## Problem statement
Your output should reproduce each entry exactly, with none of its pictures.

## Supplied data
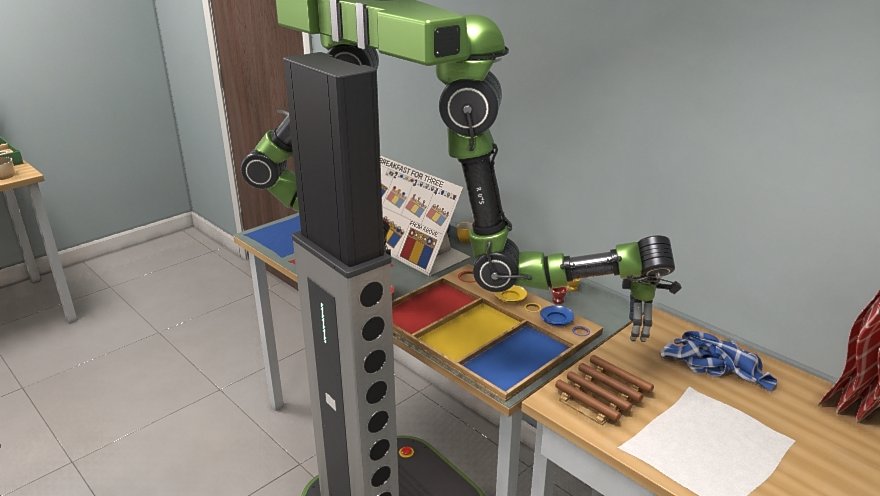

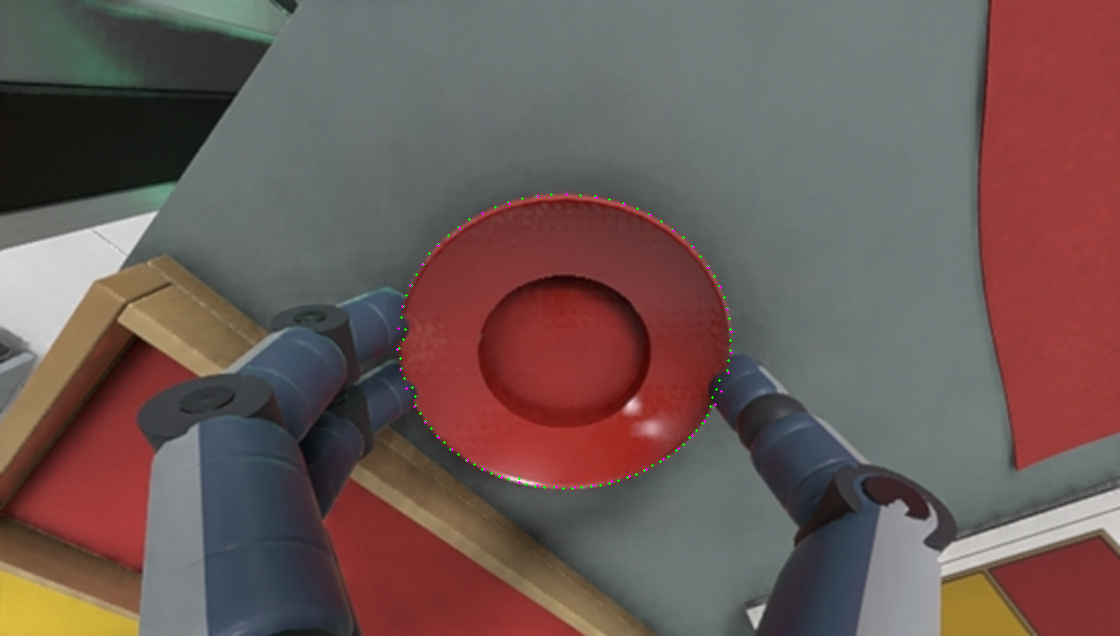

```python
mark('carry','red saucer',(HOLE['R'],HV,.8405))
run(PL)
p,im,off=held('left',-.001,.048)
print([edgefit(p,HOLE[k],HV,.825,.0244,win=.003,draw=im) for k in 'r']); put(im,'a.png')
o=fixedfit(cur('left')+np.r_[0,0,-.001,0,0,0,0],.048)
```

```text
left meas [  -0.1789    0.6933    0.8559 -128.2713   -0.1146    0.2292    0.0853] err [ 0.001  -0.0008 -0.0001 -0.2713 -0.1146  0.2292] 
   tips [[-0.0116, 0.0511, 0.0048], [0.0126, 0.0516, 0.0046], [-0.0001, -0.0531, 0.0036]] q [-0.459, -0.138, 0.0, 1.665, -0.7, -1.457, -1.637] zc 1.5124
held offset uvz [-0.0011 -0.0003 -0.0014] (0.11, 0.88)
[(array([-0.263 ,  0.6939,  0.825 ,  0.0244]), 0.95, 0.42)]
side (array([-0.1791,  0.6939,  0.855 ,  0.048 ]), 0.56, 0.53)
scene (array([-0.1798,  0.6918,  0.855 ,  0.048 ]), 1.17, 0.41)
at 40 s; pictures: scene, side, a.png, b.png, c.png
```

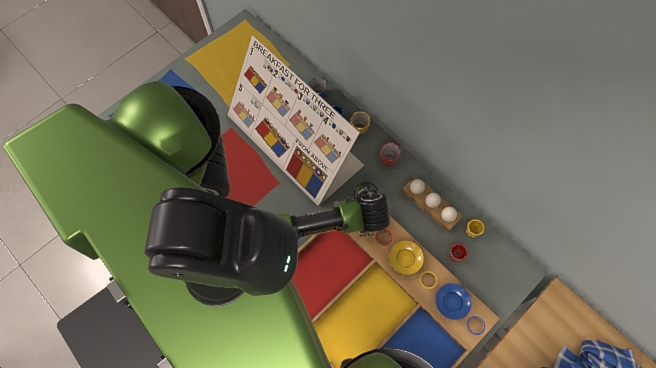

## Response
```python
mark('carry','red saucer',(HOLE['R'],HV,.8405))
run(PL)
p,im,off=held('left',-.001,.048)
print([edgefit(p,HOLE[k],HV,.825,.0244,win=.003,draw=im) for k in 'r']); put(im,'a.png')
o=fixedfit(cur('left')+np.r_[0,0,-.001,0,0,0,0],.048)
```

```text
left meas [  -0.1789    0.6933    0.8559 -128.2713   -0.1146    0.2292    0.0853] err [ 0.001  -0.0008 -0.0001 -0.2713 -0.1146  0.2292] 
   tips [[-0.0116, 0.0511, 0.0048], [0.0126, 0.0516, 0.0046], [-0.0001, -0.0531, 0.0036]] q [-0.459, -0.138, 0.0, 1.665, -0.7, -1.457, -1.637] zc 1.5124
held offset uvz [-0.0011 -0.0003 -0.0014] (0.11, 0.88)
[(array([-0.263 ,  0.6939,  0.825 ,  0.0244]), 0.95, 0.42)]
side (array([-0.1791,  0.6939,  0.855 ,  0.048 ]), 0.56, 0.53)
scene (array([-0.1798,  0.6918,  0.855 ,  0.048 ]), 1.17, 0.41)
at 40 s; pictures: scene, side, a.png, b.png, c.png
```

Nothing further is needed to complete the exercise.